Чехов еще ранее написал Егорову, что в помощи голодающим надо рассчитывать не на богатых, а на «среднего человека, жертвующего полтинники и рубли». На них он рассчитывал сам, собирая пожертвования: от 20 копеек до 10 рублей. Изредка ему приносили 100 рублей. Но вместе гривенники и рубли складывались в солидные суммы. На эти деньги Егоров устраивал столовые для взрослых и детей.
В феврале 1892 года Плещеев рассказал в письме Суворину из Ниццы, как откликнулись безбедные соотечественники на инициативу устроить концерт в пользу голодающих: «Надо было видеть, с каким черство-злобным высокомерием отнеслась эта здешняя паскудная колония <…> к этому концерту!
Один генерал во всеуслышание сказал в табльдоте, что „это безобразие, это поощрение дармоедства, лености“ <…>»
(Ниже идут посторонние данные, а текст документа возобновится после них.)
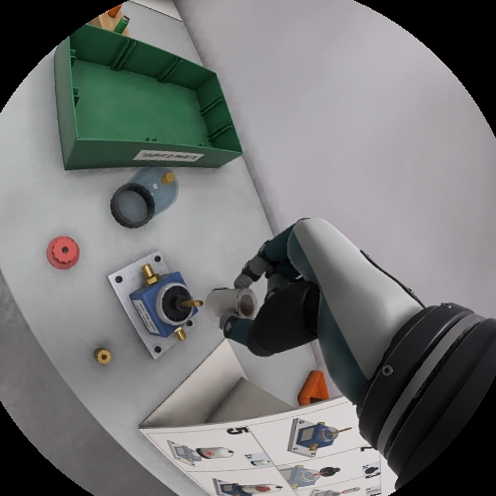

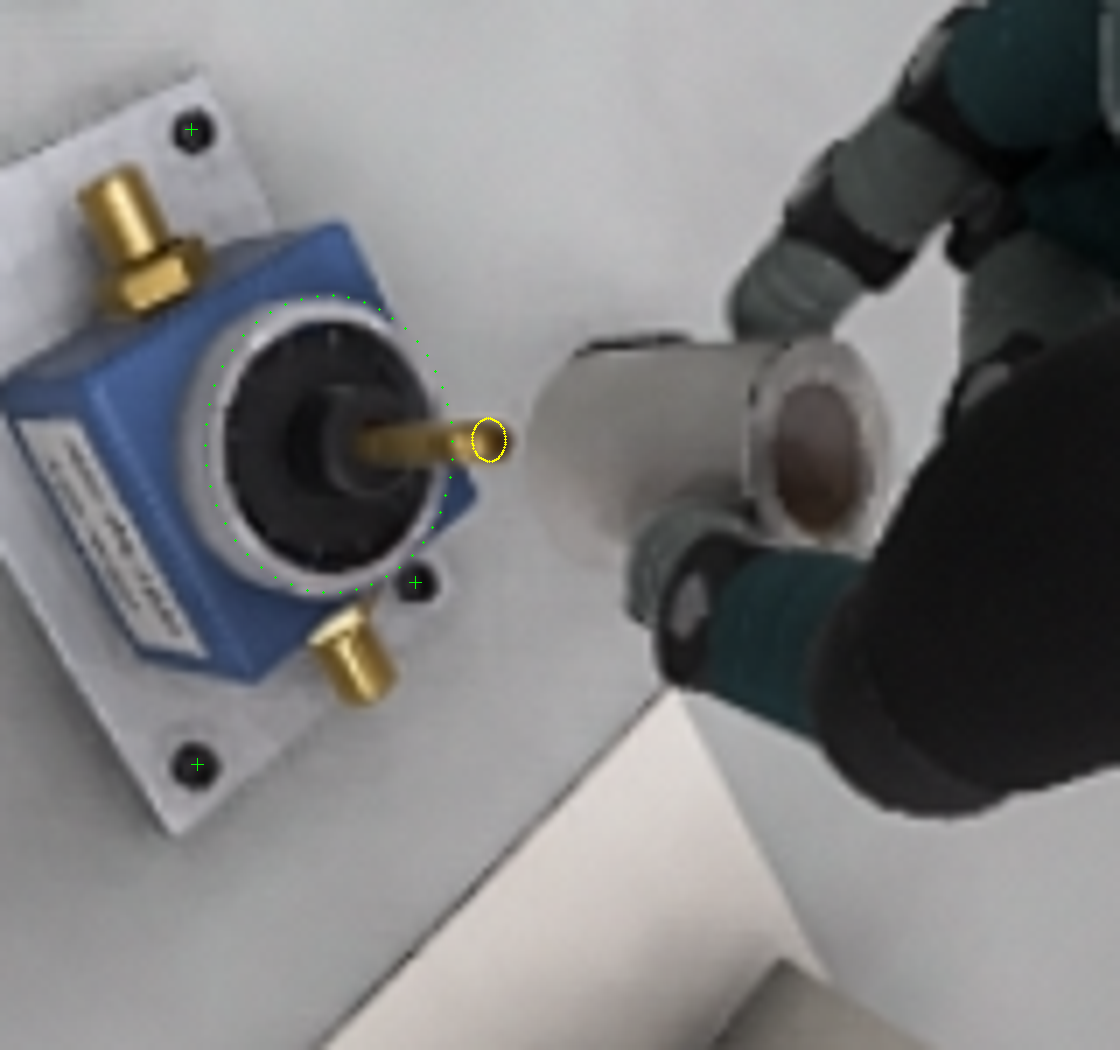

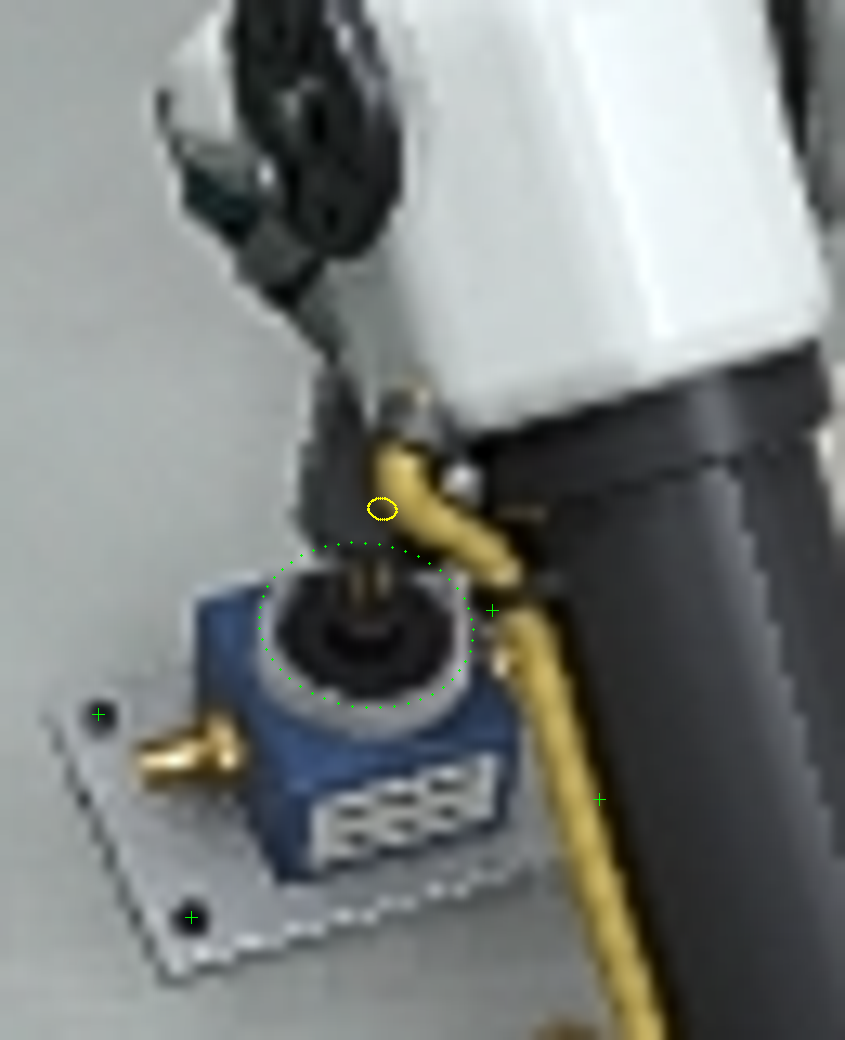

Весной 1892 года Егоров, измотанный, донельзя усталый, признался в письме: «Представить Вы себе не можете: насколько надоела голодовка и все с нею связанное <…> прибавьте общую неопределенность, массу ненужного шума. <…> Я теперь не менее мужика молюсь, чтобы Бог ему послал урожай. Пора отдохнуть». Но вскоре с тревогой спрашивал, нет ли у Чехова знакомых врачей, готовых приехать в его уезд для борьбы с холерой. Одно бедствие сменялось другим. Под этим знаком начиналось «мелиховское течение жизни».
Новый «хозяин» имения сразу понял, что дом для семьи тесен и в запустении. Ни реки рядом, ни большого старинного парка. Зато деревня под боком, в двух шагах. Продавец без конца лгал относительно банковского и текущего долга.
Имение располагалось в девяти верстах от железнодорожной станции Лопасня Московско-Курской дороги, в 23 верстах от уездного города Серпухов и в 70 верстах от Москвы. От Москвы до Лопасни — два с половиной часа пути. В течение дня на станции останавливались шесть поездов, еще один добавлялся в дачный сезон. Дорога от станции к имению — Каширский тракт, непроезжий в весеннюю распутицу и осеннюю хлябь. Летом — весь в ухабах, в облаках пыли. Зимой дорога угадывалась по воткнутым вешкам. Ямщики брали до Мелихова рубль. Телега и тарантас — одна пытка, а рессорный экипаж не выдерживал ям и кочек.